A nostro avviso invece tragedie come questa mettono a nudo, se ce ne fosse bisogno, quanto poco tutelato sia chi lavora, soprattutto nel mondo delle piccole e medie imprese. E quanto sempre di più si vada in questa direzione nel resto del mondo del lavoro, quanto gli “incentivi” all’imprenditoria si trasformino spesso in lassismo e carenza di controlli delle istituzioni preposte, quanto ci sia bisogno, da parte dei lavoratori, di prendere parole e intervenire nel dibattito pubblico, imponendo le nostre priorità…

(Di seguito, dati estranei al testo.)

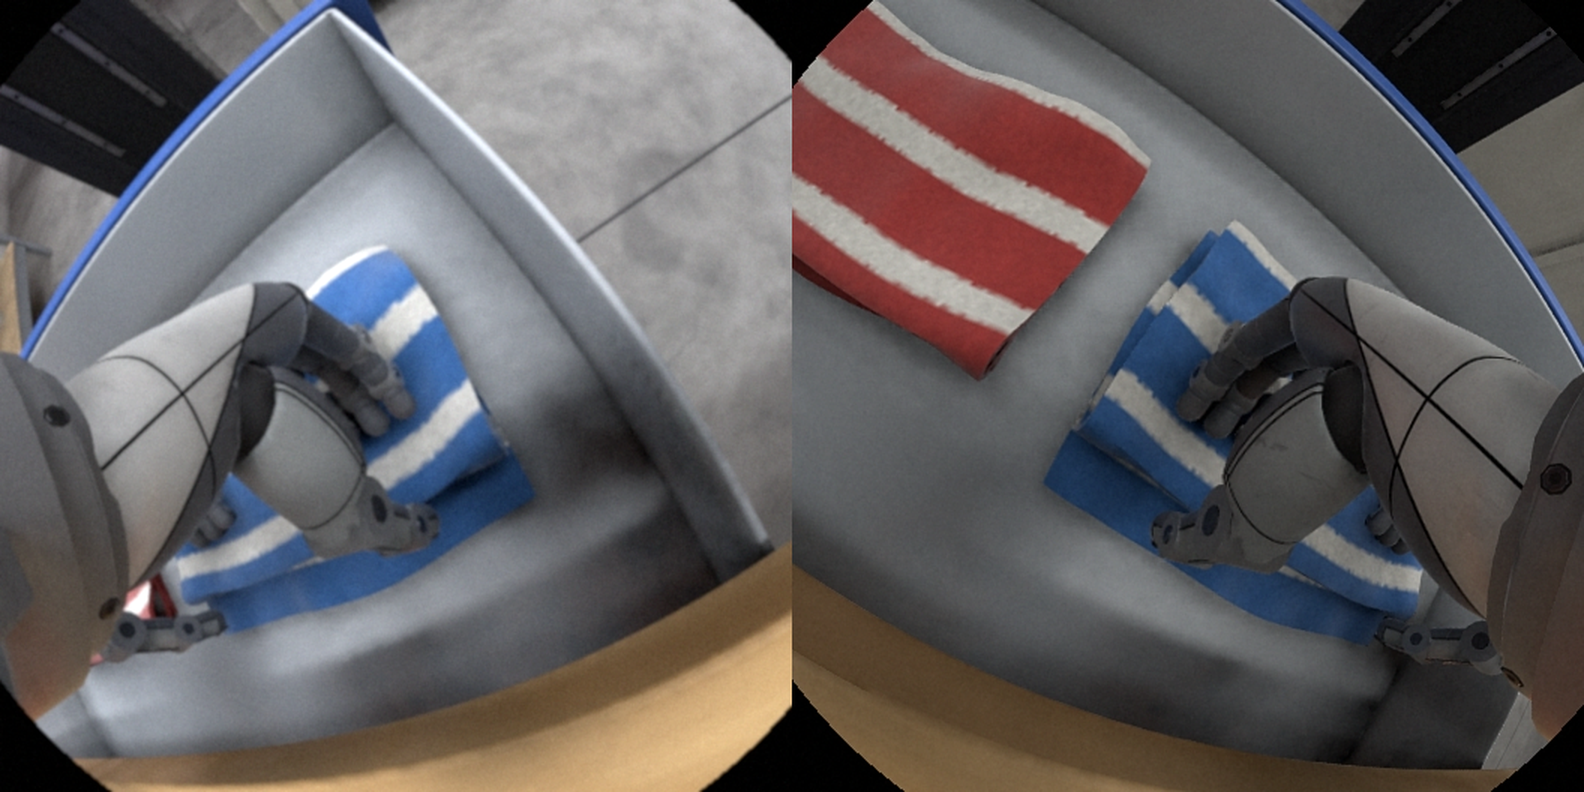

Ieri il primo step della riforma del mercato del lavoro, i primi due maxi-emendamenti, sono passati al Senato e oggi si voteranno il terzo e il quarto. Anche questi passeranno senza problemi. I temi sono sempre gli stessi, discussi e ridiscussi: articolo 18, ammortizzatori sociali, flessibilità in entrata e uscita. Nel frattempo, a qualche centinaia di chilometri da Palazzo Madama, la tragedia del terremoto porta alla luce storie di esclusi, di lavoratori dimenticati nei distretti industriali della Pianura Padana. Storie di operai italiani e immigrati, morti sotto i capannoni della aziende presso le quali lavoravano.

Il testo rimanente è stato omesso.